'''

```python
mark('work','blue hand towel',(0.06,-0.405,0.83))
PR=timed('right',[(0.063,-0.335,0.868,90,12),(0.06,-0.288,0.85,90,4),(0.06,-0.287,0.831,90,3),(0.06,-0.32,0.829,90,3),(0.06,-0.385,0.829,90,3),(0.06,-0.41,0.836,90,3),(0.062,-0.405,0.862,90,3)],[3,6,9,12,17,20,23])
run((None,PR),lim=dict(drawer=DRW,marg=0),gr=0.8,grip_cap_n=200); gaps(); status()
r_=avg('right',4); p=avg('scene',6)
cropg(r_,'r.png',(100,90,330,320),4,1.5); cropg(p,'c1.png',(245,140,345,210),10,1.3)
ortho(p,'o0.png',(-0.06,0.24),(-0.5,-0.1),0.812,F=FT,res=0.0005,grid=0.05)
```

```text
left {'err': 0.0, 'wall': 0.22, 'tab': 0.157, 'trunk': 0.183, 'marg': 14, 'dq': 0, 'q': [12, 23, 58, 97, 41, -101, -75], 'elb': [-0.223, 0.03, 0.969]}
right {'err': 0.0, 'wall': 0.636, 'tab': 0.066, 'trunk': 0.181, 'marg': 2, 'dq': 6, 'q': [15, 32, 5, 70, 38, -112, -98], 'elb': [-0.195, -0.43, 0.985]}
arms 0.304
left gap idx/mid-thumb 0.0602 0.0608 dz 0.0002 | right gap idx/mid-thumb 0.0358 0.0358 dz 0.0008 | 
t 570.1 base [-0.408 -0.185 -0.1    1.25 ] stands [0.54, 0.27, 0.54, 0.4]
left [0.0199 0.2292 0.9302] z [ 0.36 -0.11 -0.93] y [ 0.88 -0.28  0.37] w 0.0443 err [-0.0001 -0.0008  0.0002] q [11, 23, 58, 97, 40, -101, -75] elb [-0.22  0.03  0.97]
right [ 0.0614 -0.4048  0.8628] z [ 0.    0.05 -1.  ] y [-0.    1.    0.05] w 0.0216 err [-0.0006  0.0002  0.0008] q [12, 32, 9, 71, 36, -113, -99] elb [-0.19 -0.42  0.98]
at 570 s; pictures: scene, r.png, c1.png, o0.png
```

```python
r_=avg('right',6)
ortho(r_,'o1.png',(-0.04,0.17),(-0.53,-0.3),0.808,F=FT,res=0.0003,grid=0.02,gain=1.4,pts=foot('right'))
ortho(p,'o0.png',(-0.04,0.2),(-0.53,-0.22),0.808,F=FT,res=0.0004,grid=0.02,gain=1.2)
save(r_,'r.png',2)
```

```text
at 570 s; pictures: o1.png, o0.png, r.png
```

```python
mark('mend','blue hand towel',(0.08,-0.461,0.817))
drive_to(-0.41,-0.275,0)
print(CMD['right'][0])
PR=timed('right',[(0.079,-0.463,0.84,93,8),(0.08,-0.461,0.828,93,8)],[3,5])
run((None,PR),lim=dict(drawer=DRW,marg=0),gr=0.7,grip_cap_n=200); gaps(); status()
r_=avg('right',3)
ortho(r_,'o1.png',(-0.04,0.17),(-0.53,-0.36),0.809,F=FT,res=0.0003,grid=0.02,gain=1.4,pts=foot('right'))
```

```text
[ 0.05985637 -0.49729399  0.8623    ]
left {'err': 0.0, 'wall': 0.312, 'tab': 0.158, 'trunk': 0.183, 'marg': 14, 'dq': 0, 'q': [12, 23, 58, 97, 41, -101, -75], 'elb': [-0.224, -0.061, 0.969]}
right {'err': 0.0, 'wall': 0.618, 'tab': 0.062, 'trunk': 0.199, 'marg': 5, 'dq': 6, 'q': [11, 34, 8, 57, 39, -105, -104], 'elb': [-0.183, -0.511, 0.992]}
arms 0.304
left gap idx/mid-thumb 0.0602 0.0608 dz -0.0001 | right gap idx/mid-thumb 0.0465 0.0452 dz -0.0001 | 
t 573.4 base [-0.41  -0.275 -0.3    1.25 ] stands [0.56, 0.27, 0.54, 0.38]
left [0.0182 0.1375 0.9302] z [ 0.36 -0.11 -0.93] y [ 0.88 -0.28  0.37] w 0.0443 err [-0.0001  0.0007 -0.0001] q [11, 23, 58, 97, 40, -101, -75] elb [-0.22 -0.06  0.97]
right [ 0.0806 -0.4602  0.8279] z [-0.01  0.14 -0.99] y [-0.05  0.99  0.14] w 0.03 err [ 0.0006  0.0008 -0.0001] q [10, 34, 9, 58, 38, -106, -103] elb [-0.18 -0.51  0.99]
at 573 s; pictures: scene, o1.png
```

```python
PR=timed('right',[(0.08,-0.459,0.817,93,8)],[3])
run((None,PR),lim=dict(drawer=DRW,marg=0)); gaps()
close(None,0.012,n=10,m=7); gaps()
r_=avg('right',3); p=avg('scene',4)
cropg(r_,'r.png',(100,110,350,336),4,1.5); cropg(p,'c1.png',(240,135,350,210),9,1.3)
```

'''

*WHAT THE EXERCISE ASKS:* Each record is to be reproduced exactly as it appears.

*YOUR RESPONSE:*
```python
mark('work','blue hand towel',(0.06,-0.405,0.83))
PR=timed('right',[(0.063,-0.335,0.868,90,12),(0.06,-0.288,0.85,90,4),(0.06,-0.287,0.831,90,3),(0.06,-0.32,0.829,90,3),(0.06,-0.385,0.829,90,3),(0.06,-0.41,0.836,90,3),(0.062,-0.405,0.862,90,3)],[3,6,9,12,17,20,23])
run((None,PR),lim=dict(drawer=DRW,marg=0),gr=0.8,grip_cap_n=200); gaps(); status()
r_=avg('right',4); p=avg('scene',6)
cropg(r_,'r.png',(100,90,330,320),4,1.5); cropg(p,'c1.png',(245,140,345,210),10,1.3)
ortho(p,'o0.png',(-0.06,0.24),(-0.5,-0.1),0.812,F=FT,res=0.0005,grid=0.05)
```

```text
left {'err': 0.0, 'wall': 0.22, 'tab': 0.157, 'trunk': 0.183, 'marg': 14, 'dq': 0, 'q': [12, 23, 58, 97, 41, -101, -75], 'elb': [-0.223, 0.03, 0.969]}
right {'err': 0.0, 'wall': 0.636, 'tab': 0.066, 'trunk': 0.181, 'marg': 2, 'dq': 6, 'q': [15, 32, 5, 70, 38, -112, -98], 'elb': [-0.195, -0.43, 0.985]}
arms 0.304
left gap idx/mid-thumb 0.0602 0.0608 dz 0.0002 | right gap idx/mid-thumb 0.0358 0.0358 dz 0.0008 | 
t 570.1 base [-0.408 -0.185 -0.1    1.25 ] stands [0.54, 0.27, 0.54, 0.4]
left [0.0199 0.2292 0.9302] z [ 0.36 -0.11 -0.93] y [ 0.88 -0.28  0.37] w 0.0443 err [-0.0001 -0.0008  0.0002] q [11, 23, 58, 97, 40, -101, -75] elb [-0.22  0.03  0.97]
right [ 0.0614 -0.4048  0.8628] z [ 0.    0.05 -1.  ] y [-0.    1.    0.05] w 0.0216 err [-0.0006  0.0002  0.0008] q [12, 32, 9, 71, 36, -113, -99] elb [-0.19 -0.42  0.98]
at 570 s; pictures: scene, r.png, c1.png, o0.png
```

```python
r_=avg('right',6)
ortho(r_,'o1.png',(-0.04,0.17),(-0.53,-0.3),0.808,F=FT,res=0.0003,grid=0.02,gain=1.4,pts=foot('right'))
ortho(p,'o0.png',(-0.04,0.2),(-0.53,-0.22),0.808,F=FT,res=0.0004,grid=0.02,gain=1.2)
save(r_,'r.png',2)
```

```text
at 570 s; pictures: o1.png, o0.png, r.png
```

```python
mark('mend','blue hand towel',(0.08,-0.461,0.817))
drive_to(-0.41,-0.275,0)
print(CMD['right'][0])
PR=timed('right',[(0.079,-0.463,0.84,93,8),(0.08,-0.461,0.828,93,8)],[3,5])
run((None,PR),lim=dict(drawer=DRW,marg=0),gr=0.7,grip_cap_n=200); gaps(); status()
r_=avg('right',3)
ortho(r_,'o1.png',(-0.04,0.17),(-0.53,-0.36),0.809,F=FT,res=0.0003,grid=0.02,gain=1.4,pts=foot('right'))
```

```text
[ 0.05985637 -0.49729399  0.8623    ]
left {'err': 0.0, 'wall': 0.312, 'tab': 0.158, 'trunk': 0.183, 'marg': 14, 'dq': 0, 'q': [12, 23, 58, 97, 41, -101, -75], 'elb': [-0.224, -0.061, 0.969]}
right {'err': 0.0, 'wall': 0.618, 'tab': 0.062, 'trunk': 0.199, 'marg': 5, 'dq': 6, 'q': [11, 34, 8, 57, 39, -105, -104], 'elb': [-0.183, -0.511, 0.992]}
arms 0.304
left gap idx/mid-thumb 0.0602 0.0608 dz -0.0001 | right gap idx/mid-thumb 0.0465 0.0452 dz -0.0001 | 
t 573.4 base [-0.41  -0.275 -0.3    1.25 ] stands [0.56, 0.27, 0.54, 0.38]
left [0.0182 0.1375 0.9302] z [ 0.36 -0.11 -0.93] y [ 0.88 -0.28  0.37] w 0.0443 err [-0.0001  0.0007 -0.0001] q [11, 23, 58, 97, 40, -101, -75] elb [-0.22 -0.06  0.97]
right [ 0.0806 -0.4602  0.8279] z [-0.01  0.14 -0.99] y [-0.05  0.99  0.14] w 0.03 err [ 0.0006  0.0008 -0.0001] q [10, 34, 9, 58, 38, -106, -103] elb [-0.18 -0.51  0.99]
at 573 s; pictures: scene, o1.png
```

```python
PR=timed('right',[(0.08,-0.459,0.817,93,8)],[3])
run((None,PR),lim=dict(drawer=DRW,marg=0)); gaps()
close(None,0.012,n=10,m=7); gaps()
r_=avg('right',3); p=avg('scene',4)
cropg(r_,'r.png',(100,110,350,336),4,1.5); cropg(p,'c1.png',(240,135,350,210),9,1.3)
```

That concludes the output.